BACKGROUND: Measurement of plasma fibrinogen is often required in critically ill patients or massively bleeding patients being resuscitated with colloid plasma expander. This study aimed at evaluating different assays of plasma fibrinogen after in vitro dilution with commonly used plasma expanders and challenged the hypothesis that levels of fibrinogen are estimated significantly higher in plasma diluted with colloid plasma expander compared with isotonic saline.

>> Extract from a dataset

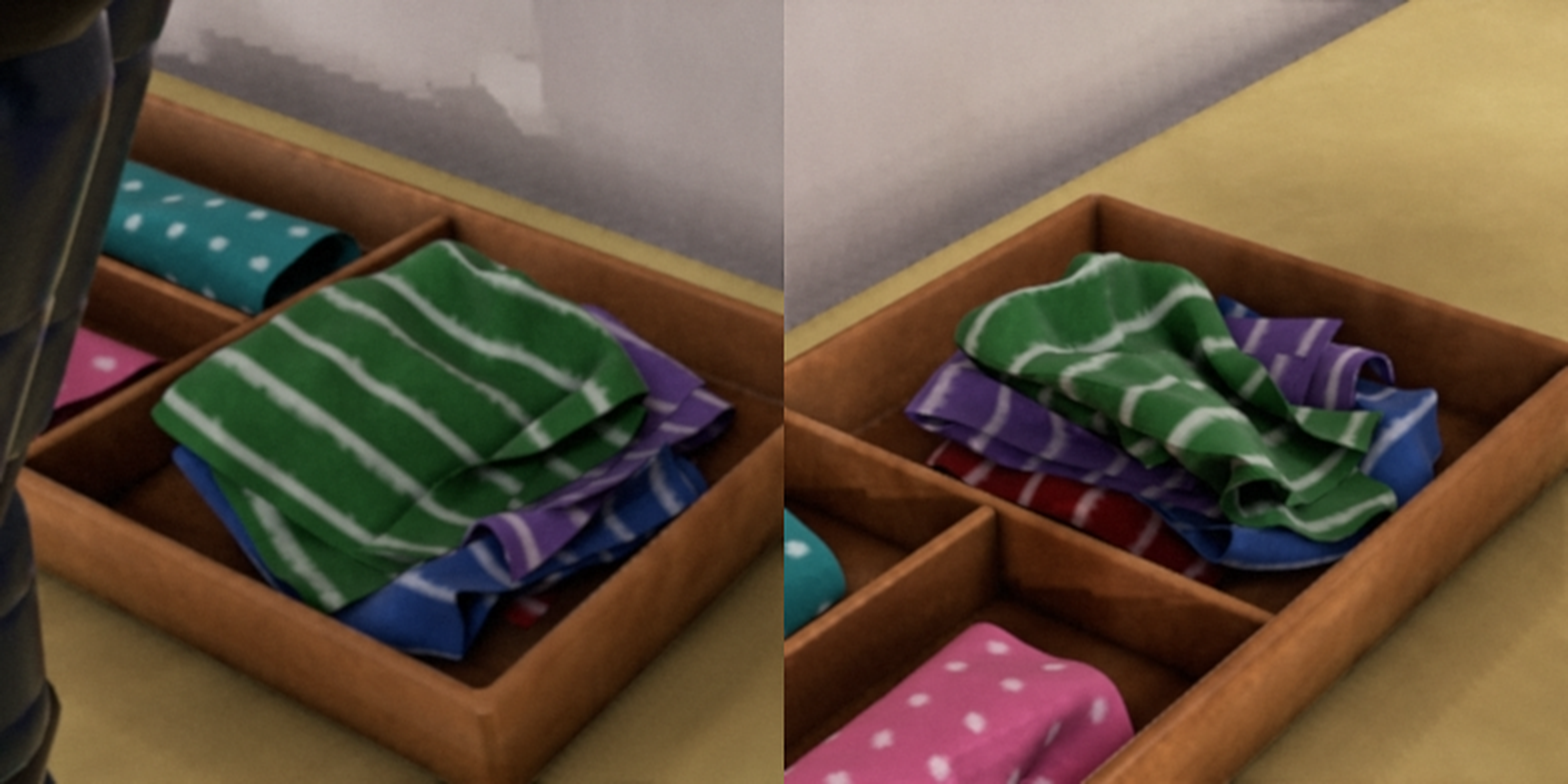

STUDY DESIGN AND METHODS: Fibrinogen measurements were established in plasma samples each diluted in vitro to 30 or 50% with isotonic saline, hydroxyethyl starch (HES) 130/0.4, and human albumin. Fibrinogen levels were assessed using an antigen determination, three photo-optical Clauss methods, one mechanical Clauss method, a prothrombin-derived method, and viscoelastic measurement through thromboelastometry.

RESULTS: Measurement of fibrinogen levels was significantly different when performed on alternate analytical platforms. By 30 and 50% dilution with HES 130/0.4 coagulation analyzers using the photo-optical Clauss methods significantly overestimated levels of fibrinogen. Dilution with human albumin did not affect fibrinogen levels except from one analyzer by 50% dilution level. Viscoelastic measurement of fibrin polymerization was reduced at both dilution levels and appeared to reflect the impairment of fibrin polymerization induced by HES 130/0.4 and to a lesser extent human albumin.

CONCLUSION: This study demonstrated that different automated coagulation analyzers revealed significantly different levels of fibrinogen. The presence of colloid plasma expander gave rise to erroneous high levels of fibrinogen returned from some coagulation analyzers employing the method of Clauss.